I'm an Irish mother to 2 boys, born & bred in Dublin, Ireland. I like to cook simple & fresh food for the family, with the family on a budget.


  • kathryn

    Just back from Sweden where dinner plates are MUCH smaller and food is placed in the centre of the table for everyone, including small children, to take themselves. Result at the dinner tables I shared was that everyone took small portions of everything, cleared their plates, then took second helpings of what they liked best. No waste. I didn’t see a child turn down anything – quite amazing after life here, the UK and the USA. Family meals I was part of were fairly simple though they ranged from roasts to Janssen’s temptation. Lots of simply steamed veg, boiled potatoes, lightly pickled veg, cold cuts and salads

      • Irmhild

        Yes, I grew up with food in the middle of the table, too!
        And in addition to the meat, spuds and veg we always had apple sauce (stewed apple, no sugar), a favourite with the kids and older generation, and a salad, there usually was soup before the main, and always some kind of dessert!
        But there were my mum and my grandmother cooking, and cooking for 7-10 people most days, I wouldn’t be able to dish up that kind of variety every day myself!
        A lot of the salads and fruit dishes were homegrown and canned in jars, we wouldn’t have had the money to buy it all fresh.

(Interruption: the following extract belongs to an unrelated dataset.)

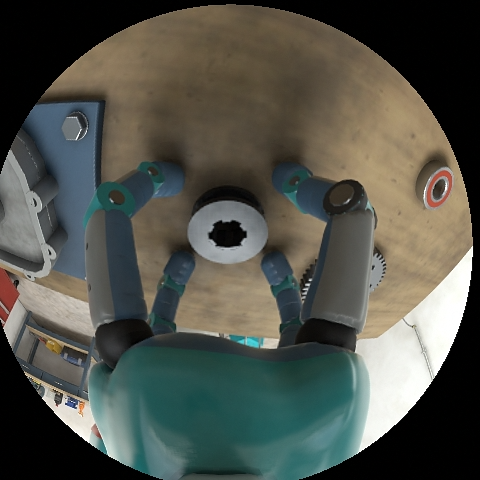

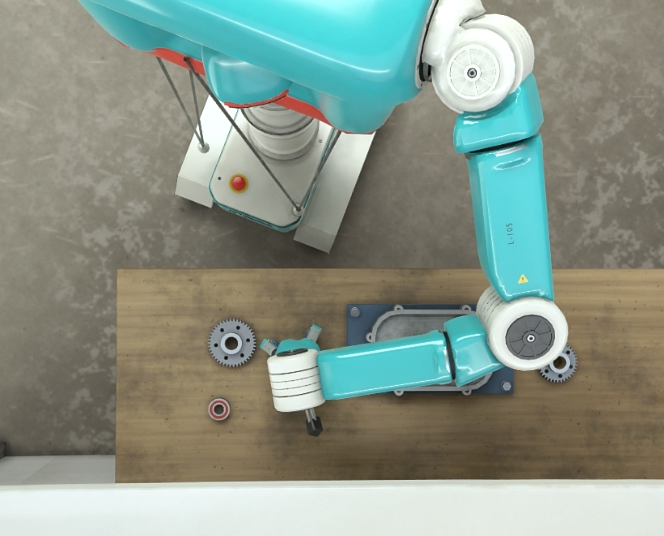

Yellow bean salad, green been salad, sour kraut, red cabbage, apple sauce, canned cherries, plums, pears…

  • kathryn

    On the chest freezer v upright issue I find it is essential to have both a stock book and a map for chest freezers so you don’t finish up with dead food at the bottom. I now have a clip for stock book and pencil sugrued onto mine, which is out in the shed. And I’ve got two small and one large upright in the house. I find I can afford organic meat if I buy a year’s supply at a time. Works out cheaper than conventional from the supermarket but you have to factor in the cost of the freezer and electricity. Sugru also mends broken fridge and freezer shelves 🙂
    And dead chest freezers make brilliant apple stores

    • Wholesome Ireland

      Very true. We got a small upright and I had a map along with list of meals/dishes. It’s nearly empty at this stage, ready to be filled again and I rotate in the half/half fridge/freezer in the kitchen.

  • Nono

    Great post, full of common sense tips and clever ideas to make a meal last longer. I already do the 2 chicken breasts to spread over 2 adults and 1 child. I buy mine at Courtney Meat, a wholesaler that has a great choice of meat for a good price. My chicken breasts are 1 euro a pop and I buy them by 20, freeze them by 2 and that lasts me about 3 months…

  • CatherineAnn Minnock

    Love this. I’ve been working on my portion sizes lately. Most weight-loss tips are for people who eat nothing but fatty foods, but I didn’t really know what those of us who already eat relatively healthy foods would do… I’ll definitely try the smaller plate, it’s the most reasonable idea I’ve heard yet, aimed at real people!

  • Judi

    Rather that allow small blocks of cheese to fester in my fridge, I grate them and pop in a freezer bag. I use it in mashed potato (I also freeze that for shepherds/fish pie) and cheese sauce. If you have pickled gherkins left over, taking up space, in a huge jar, chop into slices and freeze (easy to defrost and have on hand in burger cooking months!) Another tip I find very useful. When you make crumble, make enough for more than one and freeze the rest in separate bags to use when you’ve got some old apples hanging about. I also do this with breadcrumbs, made from all the ends of loaves or stale baguettes. There’s nothing like these for gougons. I’ve also frozen digestive biscuit crumbs for cheesecake too…..Love your tips. Thanks Judi.

    • Wholesome Ireland

      Oh yes. I do the same with cheese, crumble and freezing biscuits, mash the lot. I’m a massive fan of making the most of the freezer to preserve your food! I’d not thought of doing that trick with gherkins, definitely going to try it out. Thanks Judi.